What’s the point of a wilderness area if nobody can get to it? What’s the point of a wilderness area if too many people can get to it?

That’s roughly the argument which has been raging around the Thoreau Falls Bridge in the Pemigewasett Wilderness since it was damaged by Hurricane Irene in 2011. Yesterday the White Mountain National Forest said the bridge won’t be replaced, Here’s my story from today’s Monitor:

The dilapidated Thoreau Falls Bridge which provides a rare river crossing in the Pemigewasset Wilderness will be removed but not replaced in order to maintain the wilderness experience, federal authorities have decided – a decision that will anger many New Hampshire outdoors enthusiasts and delight many others.

“Wilderness is intended to be protected and managed to preserve its natural conditions, where you have to accept nature entirely on its own terms, with the imprint of man’s work substantially unnoticeable. Removing the Thoreau Falls Bridge will assure all of us that this opportunity is available, here in the largest wilderness area in the Northeast United States,” wrote Brooke Brown, the Pemigewasset District Ranger, in the 26-page draft decision released Thursday.

The decision will be open to comment for 45 days. Judging from the heated debate over the future of the bridge that has occurred in the past two years, a lot of comments are likely to come in.
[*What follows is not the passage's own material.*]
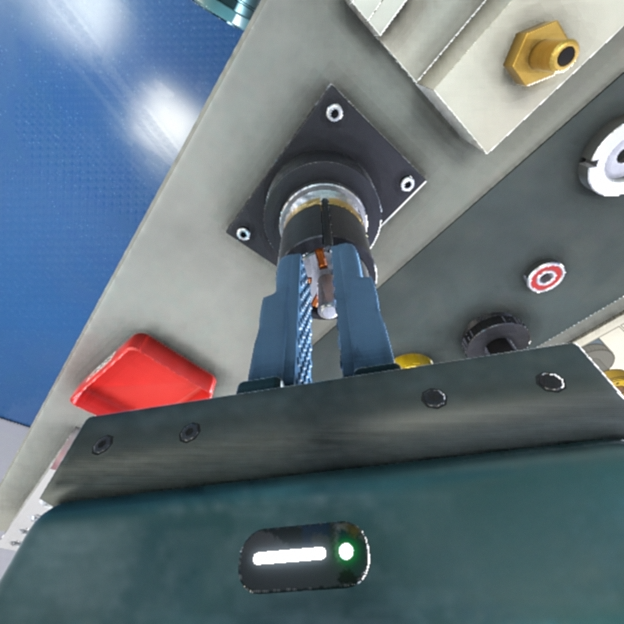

If no change is made, the bridge will be taken apart with hand tools in late summer or early fall, with the concrete abutments left in place “and allowed to decompose over time,” the report said.

Those portions of wood treated with creosote, including the huge trees that hold it up, will be hauled out or flown up during “up to two helicopter trips,” while untreated wood will be chopped up and burned on site. The process is expected to take five days.

Thoreau Falls Bridge is a footbridge built in 1962 on a pair of 60-foot logs spanning the East Branch of the Pemigewasset River. The river is difficult or dangerous to cross during high water times in spring, and during the winter when it rarely freezes completely. The bridge connects the northern and southern sections of the Pemigewasset Wilderness Area, 45,000 acres of the White Mountain National Forest between Franconia Notch and Crawford Notch.

Thoreau Falls Bridge was damaged by raging waters created by Hurricane Irene in 2011. The White Mountain National Forest put up warning signs saying only one person at a time should cross it, and in 2015 began a public discussion about whether to replace the bridge or remove it.

The issue has divided outdoors advocates. The Appalachian Mountain Club, for example, wants the bridge replaced to allow continued access to the heart of what is often called the Pemi Wilderness, while the national group Wilderness Watch wants it removed, saying that building structures in a wilderness area goes against the idea of creating a place where people can escape civilization.

Another prominent advocate of replacing the bridge is Sen. Jeb Bradley, R-Wolfeboro, the Legislature’s best-known hiker, having summited all 48 of the state’s 4,000-footers during all 12 months of the year. He has often argued that without the bridge, few people will be able to make it to the heart of the Pemi Wilderness, especially in winter, and that its loss would lead more people to expose themselves to danger by attempting to ford the river.

The Pemi Wilderness is covered by the federal Wilderness Act, although the Thoreau Falls Bridge was built two years before that act was passed by Congress. The area was added to the Wilderness Preservation System through the New Hampshire Wilderness Act of 1984.

The federal Wilderness Act in general does not allow large structures like bridges to be built in wilderness areas and says construction must use local materials. That doesn’t seem possible in this case: There are no nearby trees big enough to replace the logs that supported the bridge, which were probably hauled in by horses from outside the region and were treated with creosote, which wouldn’t be allowed today. Building a new bridge would require bringing in pressure-treated lumber trusses, probably by helicopter.

Even the question of what has been done in similar situations is not straightforward.

A suspension bridge over the Dry River in the Dry River Wilderness Area in northeastern New Hampshire was rebuilt in 2009 for the same reasons that advocates urge the Thoreau Falls Bridge be rebuilt. On the other hand, a suspension bridge downstream of the East Branch of the Pemigewasset River was not replaced after it was removed due to damage in 2010, nor was a nearby beam bridge over Black Brook. Both of those decisions were made to preserve the wilderness aspect.

In discussing her decision in the draft report, Brown says that finances were part of it:

“(I had to) consider the financial cost of replacement and the long-term maintenance of this kind of infrastructure in a wilderness area, on a trail determined to have moderate use. Working within our allocation, we must be strategic in where we commit taxpayer dollars. … I believe future investment in new infrastructure in the wilderness is simply not prudent – financially or philosophically.”

In response to safety concerns, she writes, “The one reference to safety in the (federal Wilderness) Act refers to responding to an emergency situation, not the prevention of risk.”

“There are numerous water crossings within the wilderness that would be hazardous during high water, the crossing at Thoreau Falls Bridge is but one. … So, you alter your plan or you come back when these crossings are fordable – in other words, you meet nature on its terms and are reminded you are but a visitor,” she writes.